The Online Publishers Association threw down the gauntlet with a study released August 13 that questions the advertising effectiveness of ad networks and portals. As one ad network executive, Burst Media CEO Jarvis Coffin, put it, OPA “opted to set fire to the forest floor that … scorched the effectiveness of the entire Internet as a brand medium save for its 50, or so, members.”

The OPA study claims advertising placed through ad networks and portals generated the smallest change for branding metrics, and in some cases made no difference.

“Not all inventory is created equal,” said Pam Horan, president of OPA. “Different environments produce different results.”

Ad effectiveness scores on member content sites were numerically higher than ads placed on portals or ad networks. The findings are based on Dynamic Logic’s MarketNorms ad effectiveness data, and includes a global database of 5,000 campaigns and 7 million respondents.

But ad networks say this study is missing the point, suggesting there is a place for both ad networks and premium pricing. Many brands purchase premium content on publisher sites and fill in the blanks with remnant inventory.

MarketNorms calculates the average performance of all online campaigns on branded content sites, portals and ad networks.

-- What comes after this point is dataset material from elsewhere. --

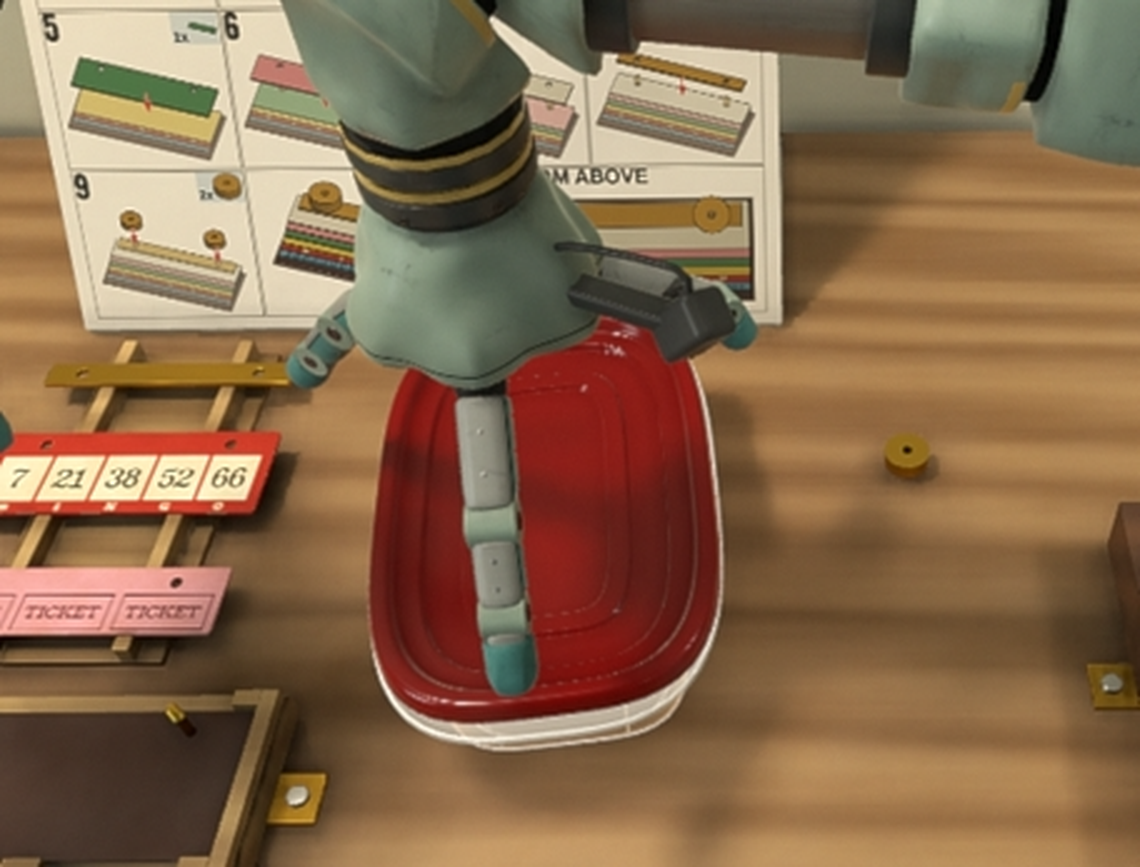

The findings show that ads on OPA member sites were consistently effective in raising awareness, creating message association, generating brand favorability and driving purchase intent over portals, ad networks and the overall MarketNorms average.

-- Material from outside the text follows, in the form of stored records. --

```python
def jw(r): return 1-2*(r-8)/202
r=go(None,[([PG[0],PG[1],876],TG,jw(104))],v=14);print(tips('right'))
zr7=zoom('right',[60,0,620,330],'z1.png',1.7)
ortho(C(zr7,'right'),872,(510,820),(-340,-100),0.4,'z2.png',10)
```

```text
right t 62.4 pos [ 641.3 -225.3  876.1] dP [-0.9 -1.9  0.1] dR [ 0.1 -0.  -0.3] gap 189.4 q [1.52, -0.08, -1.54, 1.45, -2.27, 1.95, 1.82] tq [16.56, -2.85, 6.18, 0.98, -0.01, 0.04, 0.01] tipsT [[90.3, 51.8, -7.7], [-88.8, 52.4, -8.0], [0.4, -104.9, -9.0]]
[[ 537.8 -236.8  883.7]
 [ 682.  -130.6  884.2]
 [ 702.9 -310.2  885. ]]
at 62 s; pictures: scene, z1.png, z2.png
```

In addition, online ad awareness metrics were 21% greater for ads on content sites than portals, and 50% more than ad networks; and purchase intent was about two-thirds higher on content sites than portals, and nine times that of ad networks. The study also found that video ads on content sites represented by OPA members have the greatest impact: purchase intent was 163% higher than overall MarketNorms data and 93% more than portals.

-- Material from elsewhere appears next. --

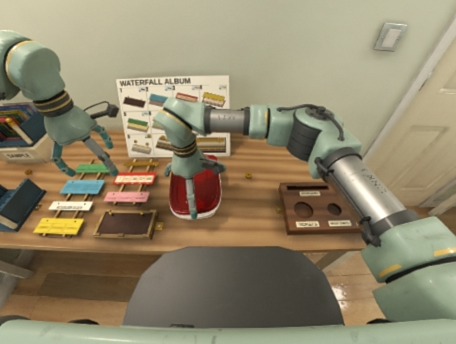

Some executives find the OPA study too simplistic. An investment banker and former online ad executive said, “I think the OPA is right at an oversimplified level, but the study ignored some pivotal factors. One is cost and the other is how skillfully one buys networks. A network will happily run many of your impressions on the cheapest & lowest value sites if you don’t know what you are doing.”

He added that premium content sites fall short of delivering the results commensurate with their premium price. “The OPA content sites are a lot more expensive and should deliver better results,” he said, concluding that “the study is a bit superficial.”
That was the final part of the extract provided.